DANDO TCHAU À ÉTICA
Ao sair da sessão do cinema, tive a certeza que aprendi a matar. O curso intensivo durou quase duas horas onde fui estimulado a aperfeiçoar a vingança, aplaudir adultérios e vibrar com a tortura.
Vivo pagando para ver sangue derramando-se nas telas, e isso já faço desde quando assistia, na TV preto-e-branco, desenhos do pica-pau. O costume, aparentemente inofensivo, agregou-me a esse mundo através da exposição saturada tornando-me mais selvagem do que os mais selvagens dos animais e ainda me considerando civilizado.
Desde que sirva para gerar renda, o conteúdo "tá de boa". Não é por acaso que gosto de assistir, no horário nobre, notícias sobre assassinatos, desastres naturais e explosões de agências bancárias. O seguro paga, e isso me dá conforto por saber que não houve prejuízo material. É assim que penso: se tiver alguém ganhando dinheiro com banalidades, está liberado para exibição, que tenha ou não crianças na sala.
Lembro-me quando assumi o tabelionato em uma pequena cidade e certo dia me deparei com um enterro. A estranha alegria que senti foi proveniente do dinheiro da certidão de óbito entrando no caixa. Passei a ver mortes apenas como sendo um número copiado no formulário que enviávamos para o IBGE. Naquela época, já existia a monetização e eu nem sabia o que era.

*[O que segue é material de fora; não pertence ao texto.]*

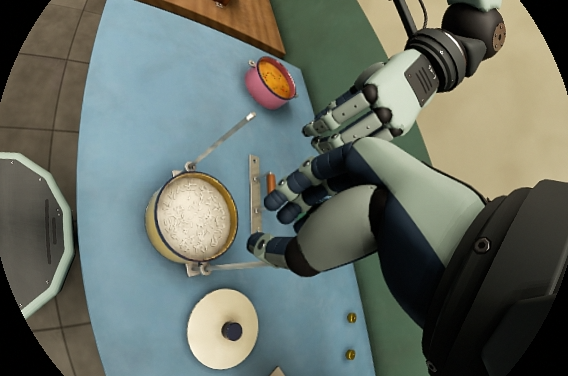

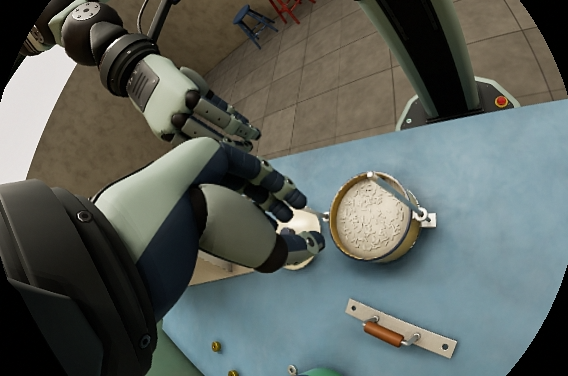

Por gostar de dançar, fui seduzido a participar dos carnavais fora de época. Ontem, no shopping, havia um Rei Momo comandando a venda de abadás para a próxima folia, e eu lá, animado que nem pinto no lixo. Duas garotas, pagas para ser felizes, pulavam ao som se uma banda obrigando-me a ouvir e vê-las por "livre e espontânea pressão". Por mais que eu procurasse uma mesa afastada, tive que engolir o que estava sendo apresentado.

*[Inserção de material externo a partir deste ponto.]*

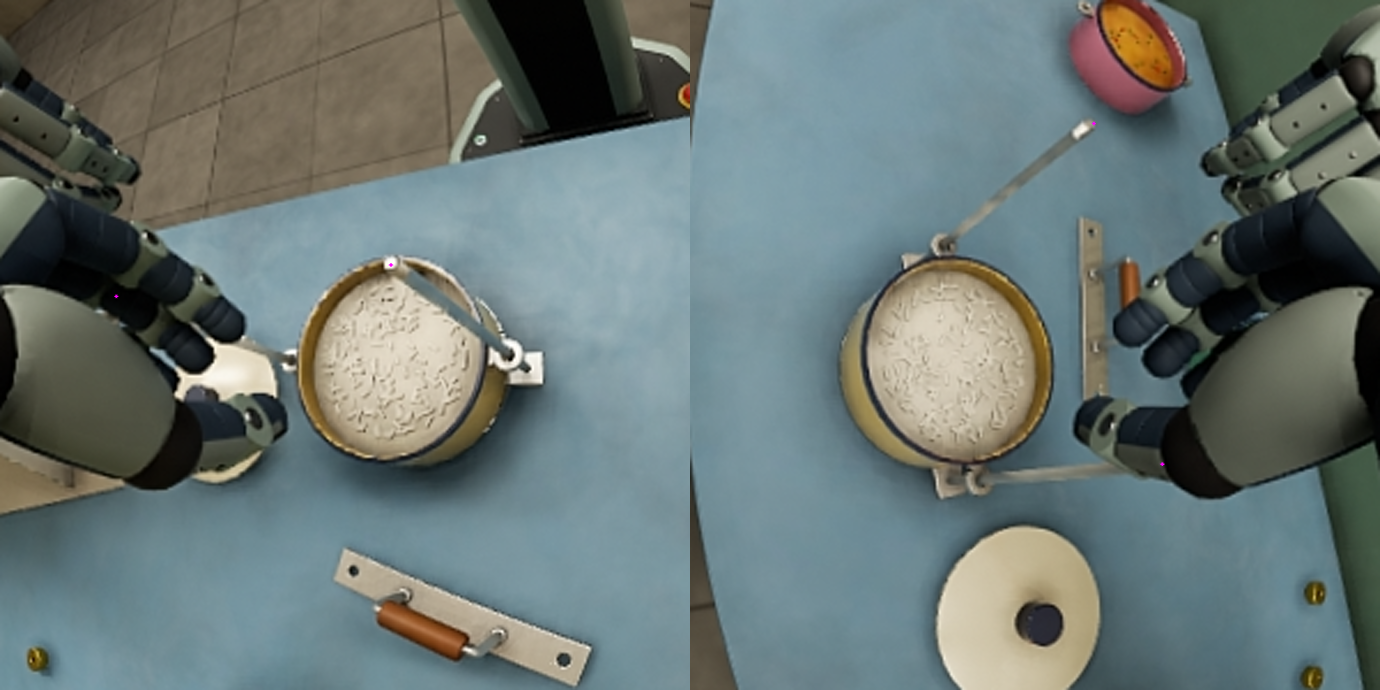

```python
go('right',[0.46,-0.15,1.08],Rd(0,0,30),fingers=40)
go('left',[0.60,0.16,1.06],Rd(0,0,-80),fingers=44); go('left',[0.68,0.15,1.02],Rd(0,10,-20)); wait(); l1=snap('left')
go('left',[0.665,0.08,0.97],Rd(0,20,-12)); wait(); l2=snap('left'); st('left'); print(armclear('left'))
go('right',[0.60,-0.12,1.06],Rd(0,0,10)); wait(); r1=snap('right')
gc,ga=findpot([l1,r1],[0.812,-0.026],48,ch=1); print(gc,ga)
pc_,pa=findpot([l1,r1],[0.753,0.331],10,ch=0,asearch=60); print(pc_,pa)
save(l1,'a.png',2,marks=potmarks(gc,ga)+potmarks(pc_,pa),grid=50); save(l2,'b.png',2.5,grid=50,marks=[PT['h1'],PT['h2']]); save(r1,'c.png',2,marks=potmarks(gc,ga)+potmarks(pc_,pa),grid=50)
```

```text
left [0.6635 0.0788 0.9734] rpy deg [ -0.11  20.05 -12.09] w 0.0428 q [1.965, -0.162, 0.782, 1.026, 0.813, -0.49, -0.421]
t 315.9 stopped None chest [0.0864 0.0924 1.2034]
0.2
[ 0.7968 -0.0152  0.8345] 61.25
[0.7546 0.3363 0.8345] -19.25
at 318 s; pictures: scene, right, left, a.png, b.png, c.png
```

Pagar para assumir o papel de macaco treinado, acho que é uma decisão tomada por quem está "antenado", já que tudo que sai na mídia é ótimo para a produção e consumo.

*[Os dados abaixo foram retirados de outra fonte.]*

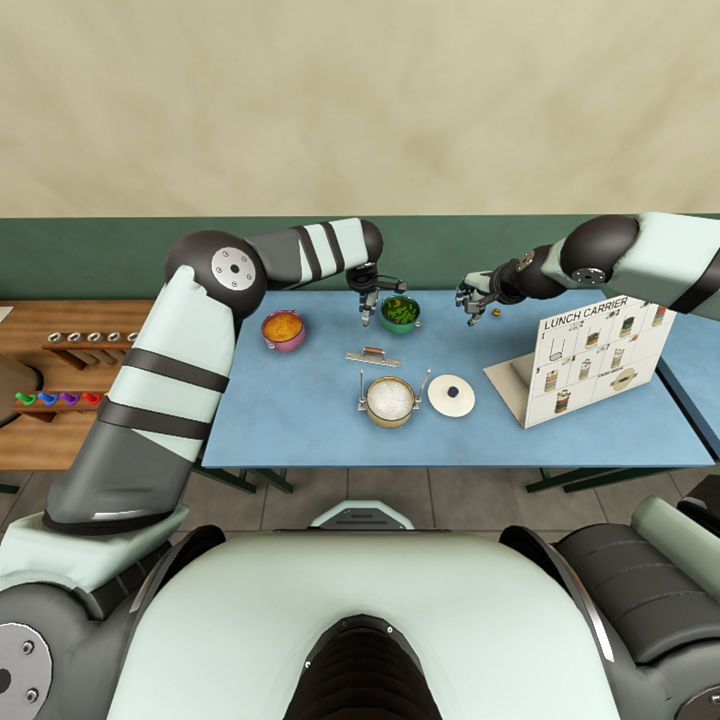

Seja feliz, diz os livros de autoajuda. Os dados estatísticos mostram que é viável investir no "oba-oba" planejando para um consumidor acima dos cinco salários mínimos. José de Alencar, no livro "Senhora", já relatou muito bem esse casamento das finanças com as alianças. Não é uma coisa nova, apenas atualizamos de acordo com nossa contemporaneidade.
Pelo que vejo, só me resta cantar sem me dar conta que é comigo: "vocês que fazem parte dessa massa..." Mesmo esperneando, sigo "deixando a vida me levar..."
Não tenho mais um querer genuíno. Desde que inventaram a indústria da sedução, tornei-me uma "maria vai com as outras" e nem estou me importando se isso causa dor porque o mais relevante é fazer parte desse público amante de conteúdos duvidosos. Desde que gere renda para as terapeutas, não há nenhum pecado em me sentir depressivo, pelo menos serve para me vangloriar que faço terapia todas as terças e quintas.